Now, we don’t want to get mired in the tired old arguments about whether the trust fund is “real” — whether it’s a silly accounting abstraction or a profound moral promise on the part of the U.S. government — because this obscures the actual point we need to be concerned with: If we want to pay Social Security beneficiaries more money than we are collecting in payroll taxes, the money has to come from somewhere, and ultimately, that “somewhere” is the United States taxpayer. It is supremely irrelevant whether that money flows through the “trust fund” or Uncle Sam holds an annual ceremony in which the trustees are handed one of those giant checks they present to lottery winners; we still need to find the money to make good on that check.

Before we start adding new benefits, we should think about where we’re going to get the money to pay the ones we still haven’t funded. And then carefully count the cost of making them still more generousl.

So where is the money going to come from, for our once and future Social Security program? The unhelpfully vague answer is generally “the rich.” Some specific numbers would be useful here, and thankfully, some people from the Third Way have actually provided some.

Let’s say the top income tax rate was raised a whopping 10 points, to 49.6 percent — a level higher than anything under serious consideration. Tack on the “Buffett rule,” with its 30 percent minimum tax on millionaires to squash loopholes. And let’s take a whack at wealthy inheritances, cutting the estate tax exemption by about one-third and setting the rate on large estates at 45 percent.

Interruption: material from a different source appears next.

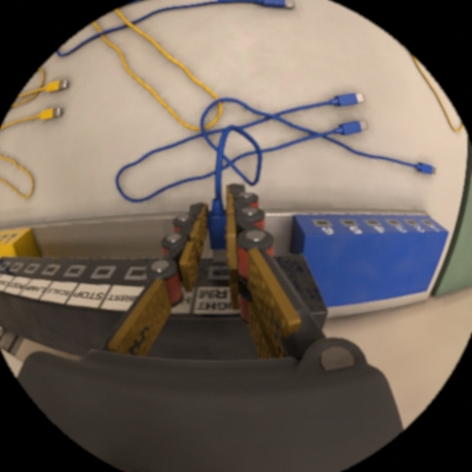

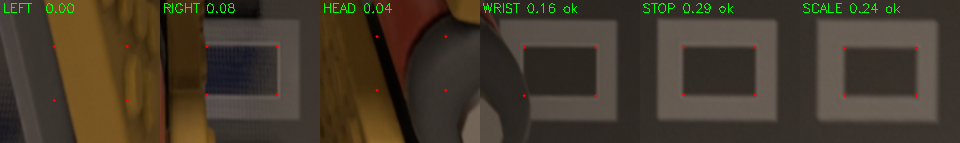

If we leave entitlements be, our annual budget deficit in 2030 would still be $1.3 trillion in today’s dollars, not much different from the $1.6 trillion deficit we’d have if income tax rates for the wealthy were kept the same. Sure, raising some additional taxes on the wealthy is necessary, but it is not nearly sufficient.

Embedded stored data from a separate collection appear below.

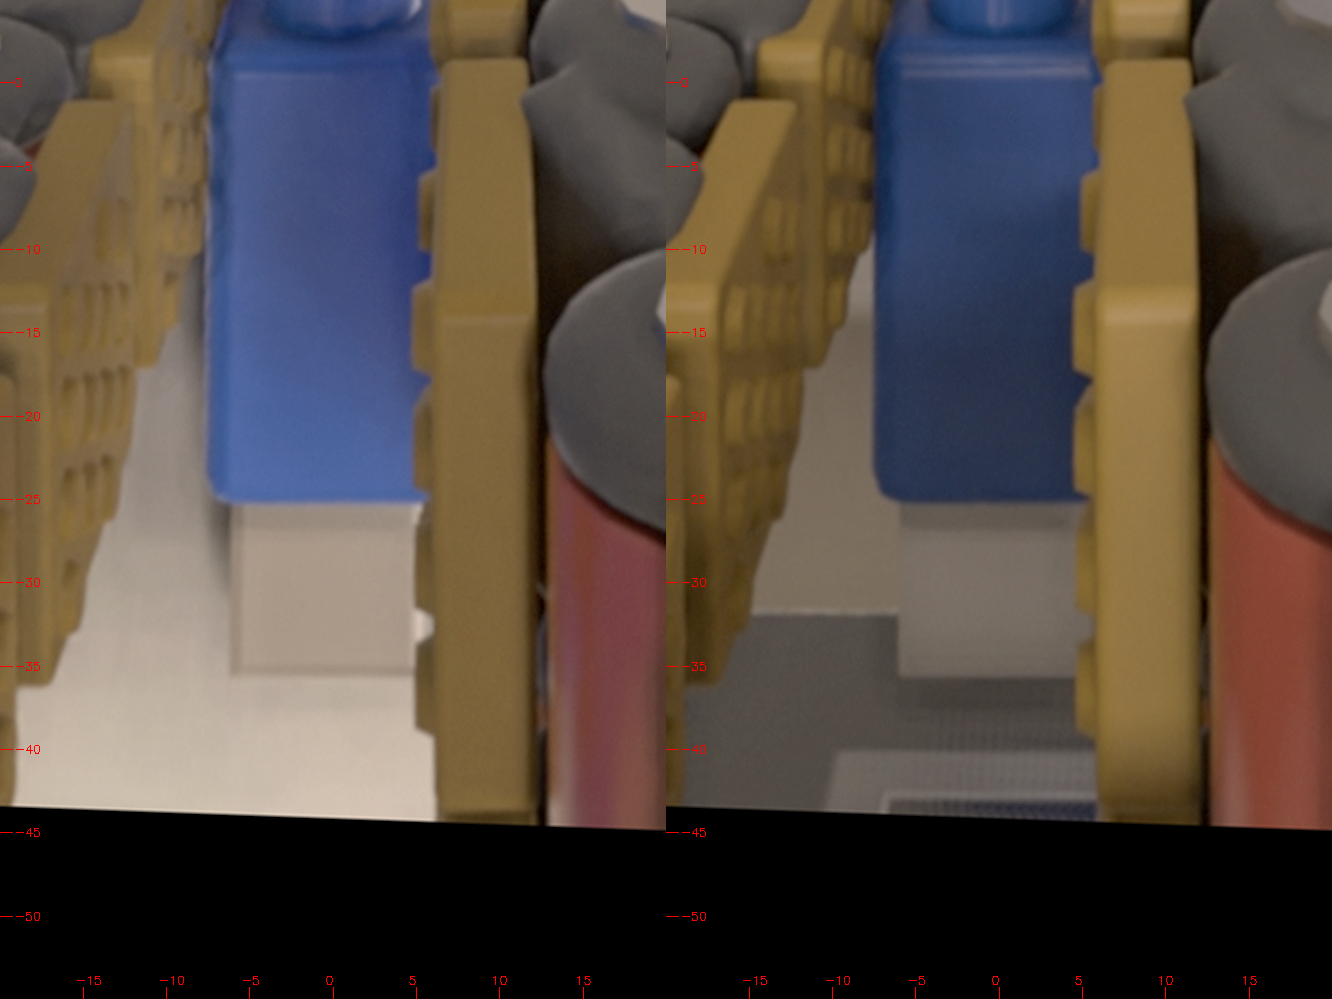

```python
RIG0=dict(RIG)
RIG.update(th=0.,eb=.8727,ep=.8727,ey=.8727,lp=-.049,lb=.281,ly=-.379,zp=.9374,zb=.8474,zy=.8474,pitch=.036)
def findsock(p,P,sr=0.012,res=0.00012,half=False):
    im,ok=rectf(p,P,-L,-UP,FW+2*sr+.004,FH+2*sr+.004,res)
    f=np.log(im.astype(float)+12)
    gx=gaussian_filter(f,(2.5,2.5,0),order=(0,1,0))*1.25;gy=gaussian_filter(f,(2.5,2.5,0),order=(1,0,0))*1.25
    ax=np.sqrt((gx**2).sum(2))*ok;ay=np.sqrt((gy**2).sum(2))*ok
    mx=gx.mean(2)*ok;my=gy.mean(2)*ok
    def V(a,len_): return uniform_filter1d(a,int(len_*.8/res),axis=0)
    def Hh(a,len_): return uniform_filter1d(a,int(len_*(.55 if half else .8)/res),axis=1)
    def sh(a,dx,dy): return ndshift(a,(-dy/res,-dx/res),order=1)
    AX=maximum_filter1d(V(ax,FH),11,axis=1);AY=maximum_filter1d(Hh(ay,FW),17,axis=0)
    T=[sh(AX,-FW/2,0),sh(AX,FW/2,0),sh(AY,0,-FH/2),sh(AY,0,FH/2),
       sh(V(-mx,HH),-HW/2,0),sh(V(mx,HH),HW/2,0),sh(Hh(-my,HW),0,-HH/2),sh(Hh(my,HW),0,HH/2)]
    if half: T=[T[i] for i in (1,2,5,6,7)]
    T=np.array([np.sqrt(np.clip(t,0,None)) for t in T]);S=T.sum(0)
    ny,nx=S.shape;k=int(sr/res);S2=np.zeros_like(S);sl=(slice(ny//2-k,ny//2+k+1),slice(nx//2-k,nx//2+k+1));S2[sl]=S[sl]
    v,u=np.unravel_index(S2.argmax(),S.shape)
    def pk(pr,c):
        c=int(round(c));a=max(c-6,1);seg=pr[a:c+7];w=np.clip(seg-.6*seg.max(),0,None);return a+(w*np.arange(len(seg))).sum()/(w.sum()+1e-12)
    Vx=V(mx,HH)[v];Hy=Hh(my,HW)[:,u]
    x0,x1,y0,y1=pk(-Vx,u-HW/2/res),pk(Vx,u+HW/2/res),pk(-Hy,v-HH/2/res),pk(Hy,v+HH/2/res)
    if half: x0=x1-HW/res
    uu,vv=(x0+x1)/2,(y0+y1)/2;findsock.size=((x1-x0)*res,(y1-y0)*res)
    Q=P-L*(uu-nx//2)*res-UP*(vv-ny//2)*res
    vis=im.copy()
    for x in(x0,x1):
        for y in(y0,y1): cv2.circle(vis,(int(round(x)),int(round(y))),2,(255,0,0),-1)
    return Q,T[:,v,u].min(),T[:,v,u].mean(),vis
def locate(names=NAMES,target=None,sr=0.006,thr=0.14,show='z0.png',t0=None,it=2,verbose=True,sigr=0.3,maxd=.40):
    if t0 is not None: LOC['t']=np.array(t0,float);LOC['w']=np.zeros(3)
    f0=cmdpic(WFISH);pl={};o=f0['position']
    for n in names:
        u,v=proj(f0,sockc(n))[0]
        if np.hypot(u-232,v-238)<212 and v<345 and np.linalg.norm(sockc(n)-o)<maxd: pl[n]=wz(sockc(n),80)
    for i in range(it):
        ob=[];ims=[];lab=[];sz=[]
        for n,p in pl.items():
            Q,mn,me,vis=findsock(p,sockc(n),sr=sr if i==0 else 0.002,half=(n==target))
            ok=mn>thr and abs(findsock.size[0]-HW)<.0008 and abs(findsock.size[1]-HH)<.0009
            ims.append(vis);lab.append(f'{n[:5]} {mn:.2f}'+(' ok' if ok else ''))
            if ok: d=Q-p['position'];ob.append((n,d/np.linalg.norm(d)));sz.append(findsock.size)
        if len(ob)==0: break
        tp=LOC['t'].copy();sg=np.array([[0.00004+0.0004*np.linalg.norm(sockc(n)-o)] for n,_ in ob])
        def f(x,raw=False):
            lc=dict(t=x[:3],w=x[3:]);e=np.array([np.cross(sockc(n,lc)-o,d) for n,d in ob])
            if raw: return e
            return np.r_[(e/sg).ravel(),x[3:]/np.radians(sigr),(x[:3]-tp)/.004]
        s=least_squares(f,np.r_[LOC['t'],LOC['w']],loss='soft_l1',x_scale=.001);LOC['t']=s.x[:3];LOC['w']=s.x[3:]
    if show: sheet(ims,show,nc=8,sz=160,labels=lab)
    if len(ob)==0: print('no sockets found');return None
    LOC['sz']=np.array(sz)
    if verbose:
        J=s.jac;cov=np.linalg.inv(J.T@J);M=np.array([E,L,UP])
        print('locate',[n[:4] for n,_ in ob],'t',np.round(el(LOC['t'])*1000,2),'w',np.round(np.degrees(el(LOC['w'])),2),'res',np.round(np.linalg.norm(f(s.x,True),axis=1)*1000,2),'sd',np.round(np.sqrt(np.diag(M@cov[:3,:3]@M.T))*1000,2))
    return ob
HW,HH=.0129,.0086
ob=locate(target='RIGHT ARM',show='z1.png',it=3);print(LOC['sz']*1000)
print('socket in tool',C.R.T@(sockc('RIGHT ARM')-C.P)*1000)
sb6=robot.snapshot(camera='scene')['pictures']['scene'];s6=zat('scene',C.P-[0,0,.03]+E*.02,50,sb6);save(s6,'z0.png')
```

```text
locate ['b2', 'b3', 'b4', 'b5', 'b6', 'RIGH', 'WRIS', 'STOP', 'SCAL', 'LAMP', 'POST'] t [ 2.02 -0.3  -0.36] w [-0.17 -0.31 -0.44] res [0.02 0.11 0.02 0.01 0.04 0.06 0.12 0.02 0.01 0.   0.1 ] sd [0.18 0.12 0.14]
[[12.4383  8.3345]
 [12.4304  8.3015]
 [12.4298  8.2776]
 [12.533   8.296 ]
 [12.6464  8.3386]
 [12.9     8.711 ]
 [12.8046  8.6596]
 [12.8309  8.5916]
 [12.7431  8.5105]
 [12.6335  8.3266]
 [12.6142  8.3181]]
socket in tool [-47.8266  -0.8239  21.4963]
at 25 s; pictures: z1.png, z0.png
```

Another favorite is eliminating the cap on Social Security taxes, which is a slightly less vague way of saying “the rich”. Every time Social Security is discussed, at least one upset person will demand to know how anyone can so disingenuously claim the system is in need of reform, when “all we need to do is get rid of the cap on the payroll tax.” All? “All we need to do” implies some sort of modest, unremarkable undertaking. In fact, as the Committee for a Responsible Federal Budget points out, this amounts to a 12.4 percent surtax on all income above $118,500. That’s an enormous tax hike, which would generate exactly the same pushback you’d get if you announced, well, a 12.4 percent surtax on all income above $118,500. And as the committee notes, with admirably dry understatement, “a tax increase that large would make it politically challenging to raise more revenue from the wealthy, if at all.”

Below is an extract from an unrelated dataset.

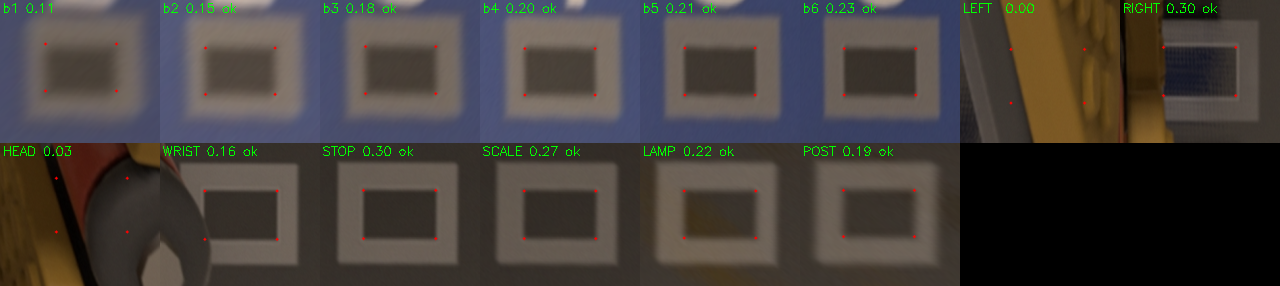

By that point, the top marginal tax rate would be well above 50 percent — closer to 60 percent in high-tax blue states. That would pretty much exhaust our fiscal capacity to tax the wealthy, meaning that any new program that liberals want to implement, from early-childhood education to high speed rail, will have to come paired with an announcement that middle-class taxes will be rising significantly to pay for it. And, not even mentioned, the current programs we have to find money for, such as Medicare. Even assuming we could get such a large tax hike through Congress, is expanding retirement benefits really the one place we want to spend all the money?

Moreover, increasing the tax cap won’t even raise enough money to cover Social Security’s costs unless we also break the link between payments and benefits. Otherwise, we’ll run a surplus for a few more years, then pay out a lot of that surplus in the form of higher benefits. Progressives should think long and hard about whether they want to break that link. Social Security’s great political strength is the perception that beneficiaries have earned their benefits with previous payments. The more clearly untrue that statement becomes, the more political risk there is to the less well-off beneficiaries.